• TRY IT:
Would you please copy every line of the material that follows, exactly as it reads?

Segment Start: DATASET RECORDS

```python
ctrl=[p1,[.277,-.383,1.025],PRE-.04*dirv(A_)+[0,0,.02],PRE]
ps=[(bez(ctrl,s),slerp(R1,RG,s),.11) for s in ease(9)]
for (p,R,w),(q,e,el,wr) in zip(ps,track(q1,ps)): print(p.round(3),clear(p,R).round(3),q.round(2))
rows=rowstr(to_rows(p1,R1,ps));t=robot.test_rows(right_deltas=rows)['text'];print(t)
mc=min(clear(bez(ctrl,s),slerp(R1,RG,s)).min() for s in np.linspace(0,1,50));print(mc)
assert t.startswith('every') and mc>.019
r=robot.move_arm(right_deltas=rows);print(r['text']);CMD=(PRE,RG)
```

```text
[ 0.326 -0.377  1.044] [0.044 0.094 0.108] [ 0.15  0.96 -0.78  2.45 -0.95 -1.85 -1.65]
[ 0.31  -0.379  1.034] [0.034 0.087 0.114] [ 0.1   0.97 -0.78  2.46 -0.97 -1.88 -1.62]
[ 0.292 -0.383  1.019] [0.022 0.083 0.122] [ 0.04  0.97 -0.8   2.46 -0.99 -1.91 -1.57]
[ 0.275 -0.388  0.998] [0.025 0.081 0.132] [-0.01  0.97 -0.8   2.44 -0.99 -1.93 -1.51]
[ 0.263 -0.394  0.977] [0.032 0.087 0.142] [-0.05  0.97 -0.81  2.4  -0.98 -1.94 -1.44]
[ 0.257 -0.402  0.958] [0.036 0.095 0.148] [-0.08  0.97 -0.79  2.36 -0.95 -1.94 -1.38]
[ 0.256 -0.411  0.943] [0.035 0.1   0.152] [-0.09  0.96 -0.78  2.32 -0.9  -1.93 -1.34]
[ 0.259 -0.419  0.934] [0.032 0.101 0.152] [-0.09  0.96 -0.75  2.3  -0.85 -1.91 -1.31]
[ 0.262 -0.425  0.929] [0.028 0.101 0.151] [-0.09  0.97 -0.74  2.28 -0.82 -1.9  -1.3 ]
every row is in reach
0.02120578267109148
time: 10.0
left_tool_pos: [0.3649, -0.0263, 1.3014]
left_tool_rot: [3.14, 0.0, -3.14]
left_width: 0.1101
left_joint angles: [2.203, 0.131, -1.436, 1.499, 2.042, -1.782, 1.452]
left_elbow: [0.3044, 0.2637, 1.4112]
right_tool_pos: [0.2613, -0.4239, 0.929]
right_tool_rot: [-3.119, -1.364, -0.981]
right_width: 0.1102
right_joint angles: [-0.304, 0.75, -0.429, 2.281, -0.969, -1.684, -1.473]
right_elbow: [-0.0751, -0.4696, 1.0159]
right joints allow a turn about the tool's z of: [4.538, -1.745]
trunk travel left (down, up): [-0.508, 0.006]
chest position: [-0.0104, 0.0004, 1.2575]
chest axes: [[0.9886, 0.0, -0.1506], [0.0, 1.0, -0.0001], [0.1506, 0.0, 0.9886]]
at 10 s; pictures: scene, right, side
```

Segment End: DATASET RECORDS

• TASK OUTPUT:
```python
ctrl=[p1,[.277,-.383,1.025],PRE-.04*dirv(A_)+[0,0,.02],PRE]
ps=[(bez(ctrl,s),slerp(R1,RG,s),.11) for s in ease(9)]
for (p,R,w),(q,e,el,wr) in zip(ps,track(q1,ps)): print(p.round(3),clear(p,R).round(3),q.round(2))
rows=rowstr(to_rows(p1,R1,ps));t=robot.test_rows(right_deltas=rows)['text'];print(t)
mc=min(clear(bez(ctrl,s),slerp(R1,RG,s)).min() for s in np.linspace(0,1,50));print(mc)
assert t.startswith('every') and mc>.019
r=robot.move_arm(right_deltas=rows);print(r['text']);CMD=(PRE,RG)
```

```text
[ 0.326 -0.377  1.044] [0.044 0.094 0.108] [ 0.15  0.96 -0.78  2.45 -0.95 -1.85 -1.65]
[ 0.31  -0.379  1.034] [0.034 0.087 0.114] [ 0.1   0.97 -0.78  2.46 -0.97 -1.88 -1.62]
[ 0.292 -0.383  1.019] [0.022 0.083 0.122] [ 0.04  0.97 -0.8   2.46 -0.99 -1.91 -1.57]
[ 0.275 -0.388  0.998] [0.025 0.081 0.132] [-0.01  0.97 -0.8   2.44 -0.99 -1.93 -1.51]
[ 0.263 -0.394  0.977] [0.032 0.087 0.142] [-0.05  0.97 -0.81  2.4  -0.98 -1.94 -1.44]
[ 0.257 -0.402  0.958] [0.036 0.095 0.148] [-0.08  0.97 -0.79  2.36 -0.95 -1.94 -1.38]
[ 0.256 -0.411  0.943] [0.035 0.1   0.152] [-0.09  0.96 -0.78  2.32 -0.9  -1.93 -1.34]
[ 0.259 -0.419  0.934] [0.032 0.101 0.152] [-0.09  0.96 -0.75  2.3  -0.85 -1.91 -1.31]
[ 0.262 -0.425  0.929] [0.028 0.101 0.151] [-0.09  0.97 -0.74  2.28 -0.82 -1.9  -1.3 ]
every row is in reach
0.02120578267109148
time: 10.0
left_tool_pos: [0.3649, -0.0263, 1.3014]
left_tool_rot: [3.14, 0.0, -3.14]
left_width: 0.1101
left_joint angles: [2.203, 0.131, -1.436, 1.499, 2.042, -1.782, 1.452]
left_elbow: [0.3044, 0.2637, 1.4112]
right_tool_pos: [0.2613, -0.4239, 0.929]
right_tool_rot: [-3.119, -1.364, -0.981]
right_width: 0.1102
right_joint angles: [-0.304, 0.75, -0.429, 2.281, -0.969, -1.684, -1.473]
right_elbow: [-0.0751, -0.4696, 1.0159]
right joints allow a turn about the tool's z of: [4.538, -1.745]
trunk travel left (down, up): [-0.508, 0.006]
chest position: [-0.0104, 0.0004, 1.2575]
chest axes: [[0.9886, 0.0, -0.1506], [0.0, 1.0, -0.0001], [0.1506, 0.0, 0.9886]]
at 10 s; pictures: scene, right, side
```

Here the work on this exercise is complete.